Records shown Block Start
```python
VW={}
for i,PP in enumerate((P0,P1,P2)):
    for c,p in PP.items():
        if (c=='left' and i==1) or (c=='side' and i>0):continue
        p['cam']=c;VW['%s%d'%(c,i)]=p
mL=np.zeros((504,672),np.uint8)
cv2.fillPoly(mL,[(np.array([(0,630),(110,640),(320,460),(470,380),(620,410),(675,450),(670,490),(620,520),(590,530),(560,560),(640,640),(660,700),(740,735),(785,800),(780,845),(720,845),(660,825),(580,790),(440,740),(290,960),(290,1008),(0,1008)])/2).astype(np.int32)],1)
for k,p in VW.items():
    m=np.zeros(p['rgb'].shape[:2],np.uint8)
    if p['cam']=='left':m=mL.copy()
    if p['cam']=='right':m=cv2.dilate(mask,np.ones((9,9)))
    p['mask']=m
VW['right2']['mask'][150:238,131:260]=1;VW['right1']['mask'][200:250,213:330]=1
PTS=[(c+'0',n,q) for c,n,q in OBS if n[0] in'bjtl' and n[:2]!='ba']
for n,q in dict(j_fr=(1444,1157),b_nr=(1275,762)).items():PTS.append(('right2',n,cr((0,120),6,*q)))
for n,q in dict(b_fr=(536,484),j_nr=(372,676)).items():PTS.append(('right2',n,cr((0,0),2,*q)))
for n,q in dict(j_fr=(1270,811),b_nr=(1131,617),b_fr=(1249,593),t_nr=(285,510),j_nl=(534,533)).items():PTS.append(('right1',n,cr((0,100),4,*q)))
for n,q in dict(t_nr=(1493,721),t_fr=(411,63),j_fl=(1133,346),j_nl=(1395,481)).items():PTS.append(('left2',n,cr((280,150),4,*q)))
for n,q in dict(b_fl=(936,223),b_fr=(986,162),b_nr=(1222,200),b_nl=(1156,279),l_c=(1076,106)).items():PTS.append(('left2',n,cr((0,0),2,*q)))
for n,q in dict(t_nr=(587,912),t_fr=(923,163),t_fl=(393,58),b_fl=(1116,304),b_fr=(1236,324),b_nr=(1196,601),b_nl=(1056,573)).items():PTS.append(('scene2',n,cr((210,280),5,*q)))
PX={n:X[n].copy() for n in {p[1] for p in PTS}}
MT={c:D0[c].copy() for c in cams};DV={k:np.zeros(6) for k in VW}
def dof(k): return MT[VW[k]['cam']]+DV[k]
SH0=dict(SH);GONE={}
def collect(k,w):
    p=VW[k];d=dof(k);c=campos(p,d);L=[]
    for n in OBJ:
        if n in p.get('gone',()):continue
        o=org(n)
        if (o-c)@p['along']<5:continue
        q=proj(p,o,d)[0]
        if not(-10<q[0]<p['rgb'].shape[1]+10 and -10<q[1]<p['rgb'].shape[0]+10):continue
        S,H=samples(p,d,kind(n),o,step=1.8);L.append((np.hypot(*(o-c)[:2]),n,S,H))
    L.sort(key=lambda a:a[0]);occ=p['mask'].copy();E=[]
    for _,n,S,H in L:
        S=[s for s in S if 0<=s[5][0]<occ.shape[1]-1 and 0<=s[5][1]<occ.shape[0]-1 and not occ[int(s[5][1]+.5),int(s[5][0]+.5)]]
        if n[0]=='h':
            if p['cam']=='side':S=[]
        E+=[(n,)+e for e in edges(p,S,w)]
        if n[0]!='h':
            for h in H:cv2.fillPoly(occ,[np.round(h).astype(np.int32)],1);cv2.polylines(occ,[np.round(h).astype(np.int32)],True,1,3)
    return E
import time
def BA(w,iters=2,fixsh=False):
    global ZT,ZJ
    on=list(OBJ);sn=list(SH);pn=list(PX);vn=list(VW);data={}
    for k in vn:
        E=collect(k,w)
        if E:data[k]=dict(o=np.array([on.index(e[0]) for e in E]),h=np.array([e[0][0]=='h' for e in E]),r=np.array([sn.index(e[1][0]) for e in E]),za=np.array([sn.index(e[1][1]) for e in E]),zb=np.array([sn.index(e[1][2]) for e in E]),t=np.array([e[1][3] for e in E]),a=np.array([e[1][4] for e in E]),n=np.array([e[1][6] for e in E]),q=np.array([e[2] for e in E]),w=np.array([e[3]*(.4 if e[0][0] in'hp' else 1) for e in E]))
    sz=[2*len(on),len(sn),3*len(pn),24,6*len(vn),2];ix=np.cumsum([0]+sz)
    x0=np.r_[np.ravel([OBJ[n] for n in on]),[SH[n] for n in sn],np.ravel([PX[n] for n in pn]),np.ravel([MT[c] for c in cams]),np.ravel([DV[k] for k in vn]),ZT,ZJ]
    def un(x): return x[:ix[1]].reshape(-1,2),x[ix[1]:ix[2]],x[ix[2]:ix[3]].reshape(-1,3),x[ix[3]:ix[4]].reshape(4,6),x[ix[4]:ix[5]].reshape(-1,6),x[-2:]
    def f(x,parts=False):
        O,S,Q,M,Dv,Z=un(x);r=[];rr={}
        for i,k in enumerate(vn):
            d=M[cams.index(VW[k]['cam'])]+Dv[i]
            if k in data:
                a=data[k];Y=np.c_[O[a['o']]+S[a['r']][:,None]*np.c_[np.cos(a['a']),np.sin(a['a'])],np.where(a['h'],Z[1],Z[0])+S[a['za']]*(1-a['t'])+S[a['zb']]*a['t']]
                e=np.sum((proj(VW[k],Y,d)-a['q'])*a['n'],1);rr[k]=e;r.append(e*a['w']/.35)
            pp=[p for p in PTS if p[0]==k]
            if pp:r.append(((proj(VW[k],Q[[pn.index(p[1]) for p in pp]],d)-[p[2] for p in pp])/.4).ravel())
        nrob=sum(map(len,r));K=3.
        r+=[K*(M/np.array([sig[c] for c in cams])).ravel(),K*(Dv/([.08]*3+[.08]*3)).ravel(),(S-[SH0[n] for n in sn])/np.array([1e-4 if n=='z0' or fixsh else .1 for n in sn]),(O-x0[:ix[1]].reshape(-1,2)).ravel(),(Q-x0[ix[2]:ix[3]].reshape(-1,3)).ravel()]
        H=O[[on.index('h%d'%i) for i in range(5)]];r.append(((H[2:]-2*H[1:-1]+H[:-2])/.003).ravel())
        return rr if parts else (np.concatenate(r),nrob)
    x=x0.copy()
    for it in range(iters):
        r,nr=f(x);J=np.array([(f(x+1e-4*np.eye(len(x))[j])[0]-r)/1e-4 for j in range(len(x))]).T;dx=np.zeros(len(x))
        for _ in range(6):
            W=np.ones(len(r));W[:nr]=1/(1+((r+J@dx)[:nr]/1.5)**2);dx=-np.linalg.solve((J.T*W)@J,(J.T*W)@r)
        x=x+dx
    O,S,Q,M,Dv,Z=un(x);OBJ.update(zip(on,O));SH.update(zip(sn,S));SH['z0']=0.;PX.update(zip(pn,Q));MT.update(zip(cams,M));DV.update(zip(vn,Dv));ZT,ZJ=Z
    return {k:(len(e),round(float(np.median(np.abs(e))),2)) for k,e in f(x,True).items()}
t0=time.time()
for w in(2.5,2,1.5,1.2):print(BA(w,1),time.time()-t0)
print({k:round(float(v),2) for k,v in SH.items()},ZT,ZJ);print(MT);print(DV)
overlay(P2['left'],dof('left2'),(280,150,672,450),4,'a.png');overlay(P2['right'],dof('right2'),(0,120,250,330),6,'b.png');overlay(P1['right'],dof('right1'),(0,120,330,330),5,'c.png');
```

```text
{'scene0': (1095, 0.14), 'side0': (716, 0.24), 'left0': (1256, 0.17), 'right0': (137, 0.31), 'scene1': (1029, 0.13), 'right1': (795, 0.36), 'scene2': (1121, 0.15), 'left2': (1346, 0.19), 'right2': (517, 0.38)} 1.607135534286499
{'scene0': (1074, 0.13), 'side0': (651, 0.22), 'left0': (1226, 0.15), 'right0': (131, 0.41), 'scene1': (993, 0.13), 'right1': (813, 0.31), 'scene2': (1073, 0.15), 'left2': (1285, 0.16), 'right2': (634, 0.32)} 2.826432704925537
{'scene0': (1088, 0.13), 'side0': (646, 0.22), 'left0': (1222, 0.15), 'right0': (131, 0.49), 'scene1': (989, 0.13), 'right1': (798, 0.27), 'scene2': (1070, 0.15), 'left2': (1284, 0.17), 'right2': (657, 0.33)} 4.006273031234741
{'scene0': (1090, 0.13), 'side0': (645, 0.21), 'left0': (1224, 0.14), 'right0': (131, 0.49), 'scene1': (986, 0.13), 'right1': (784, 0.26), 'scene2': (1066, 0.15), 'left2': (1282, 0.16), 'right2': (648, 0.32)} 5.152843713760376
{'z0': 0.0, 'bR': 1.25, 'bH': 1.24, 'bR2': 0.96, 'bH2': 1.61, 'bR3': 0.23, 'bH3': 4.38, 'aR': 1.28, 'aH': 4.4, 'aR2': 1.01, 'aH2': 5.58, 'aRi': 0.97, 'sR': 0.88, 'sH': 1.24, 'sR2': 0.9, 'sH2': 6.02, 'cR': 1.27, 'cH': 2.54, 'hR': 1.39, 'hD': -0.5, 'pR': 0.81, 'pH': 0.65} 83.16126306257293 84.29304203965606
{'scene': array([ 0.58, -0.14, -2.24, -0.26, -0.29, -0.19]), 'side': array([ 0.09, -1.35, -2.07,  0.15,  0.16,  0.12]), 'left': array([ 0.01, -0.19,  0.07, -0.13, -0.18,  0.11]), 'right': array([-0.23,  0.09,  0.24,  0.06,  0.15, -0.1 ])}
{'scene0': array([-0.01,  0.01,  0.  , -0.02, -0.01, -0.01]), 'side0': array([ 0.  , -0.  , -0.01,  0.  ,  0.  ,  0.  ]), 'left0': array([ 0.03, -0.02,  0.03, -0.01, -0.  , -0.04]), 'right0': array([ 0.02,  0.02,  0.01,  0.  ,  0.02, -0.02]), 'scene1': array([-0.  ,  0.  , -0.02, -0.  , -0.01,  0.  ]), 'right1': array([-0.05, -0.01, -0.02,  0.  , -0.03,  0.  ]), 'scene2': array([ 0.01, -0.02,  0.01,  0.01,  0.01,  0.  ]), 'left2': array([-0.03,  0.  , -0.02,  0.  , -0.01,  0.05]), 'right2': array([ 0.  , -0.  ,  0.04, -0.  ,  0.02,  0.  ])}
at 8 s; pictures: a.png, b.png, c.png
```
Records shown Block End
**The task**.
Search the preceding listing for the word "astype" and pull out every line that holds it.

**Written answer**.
cv2.fillPoly(mL,[(np.array([(0,630),(110,640),(320,460),(470,380),(620,410),(675,450),(670,490),(620,520),(590,530),(560,560),(640,640),(660,700),(740,735),(785,800),(780,845),(720,845),(660,825),(580,790),(440,740),(290,960),(290,1008),(0,1008)])/2).astype(np.int32)],1)
            for h in H:cv2.fillPoly(occ,[np.round(h).astype(np.int32)],1);cv2.polylines(occ,[np.round(h).astype(np.int32)],True,1,3)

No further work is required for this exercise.